In actual practice it is very difficult to trace the cooling of iron from 1600°C to ambient temperature because particular cooling rate is not known. Particular curve can be traced from temperature, time and transformation (TTT) curve. However allotropic changes observed during cooling of pure iron are depicted in Fig. 1. When iron is cooled from molten condition up to the solid state, the major allotropic changing occurs which are:
|1539-1600°C||Molten-Fe (Liquid state of iron)|
|1400-1539°C||Delta-Fe (Body centered)|
|910-1400°C||Gamma-Fe (FCC atomic arrangement and austenite structure)|
|770- 910°C||Beta-Fe (Body centered-nonmagnetic)|
|Up to 770°C||Alpha-Fe (BCC atomic arrangement and ferrite structure)|
(i) First changing occurs at l539°C at which formation of delta iron starts.
(ii) Second changing takes place at 1404°C and where delta iron starts changes into gamma iron or austenite (FCC structure).

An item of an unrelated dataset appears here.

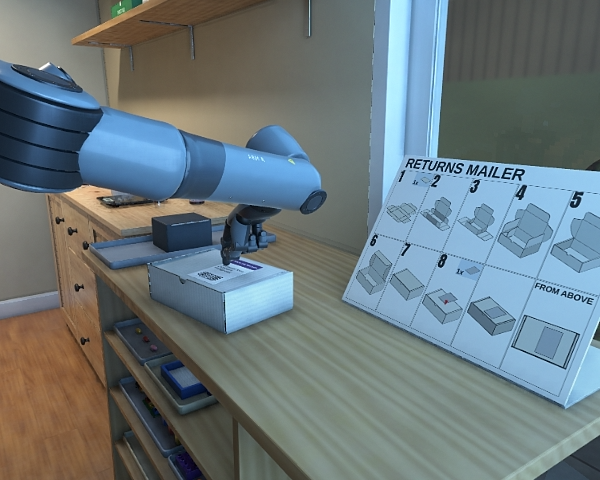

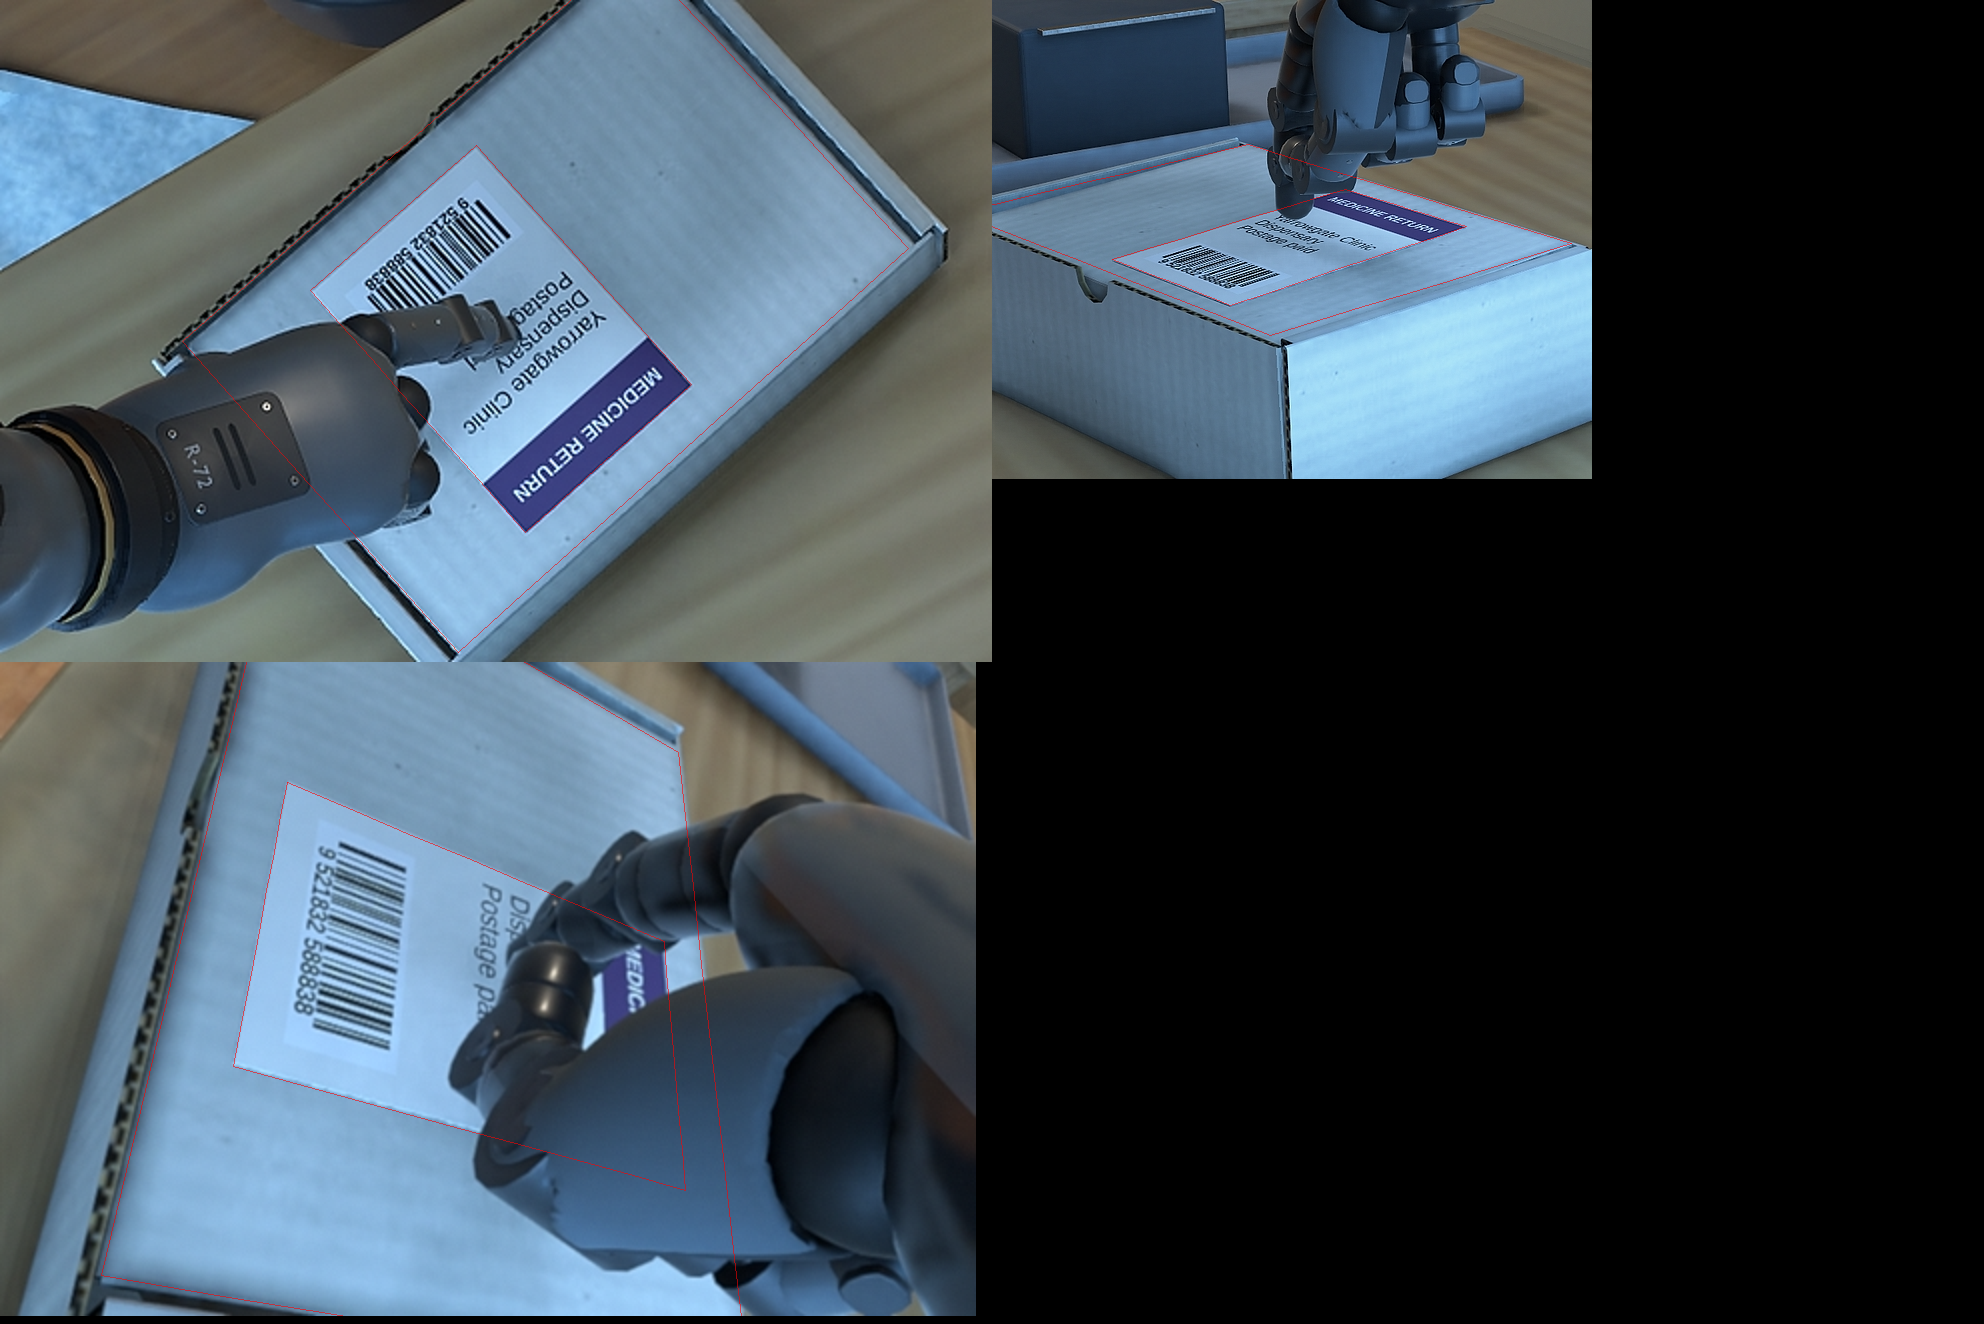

(iii) Third changing occurs at 910°C and where gamma iron (FCC structure) starts changes into beta iron (BCC structure) in form of ferrite, leadaburite and austenite.
(iv) Fourth changing takes place at 768°C and where beta iron (BCC structure) starts changes into alpha iron in form of ferrite, pearlite and cementite.
Therefore, the temperature points at which such changing takes place into allotropic forms are called critical points. The critical points obtained during cooling are slightly lower than those obtained in heating. The most marked of these range commonly called the point of recalescence and point of decalescence.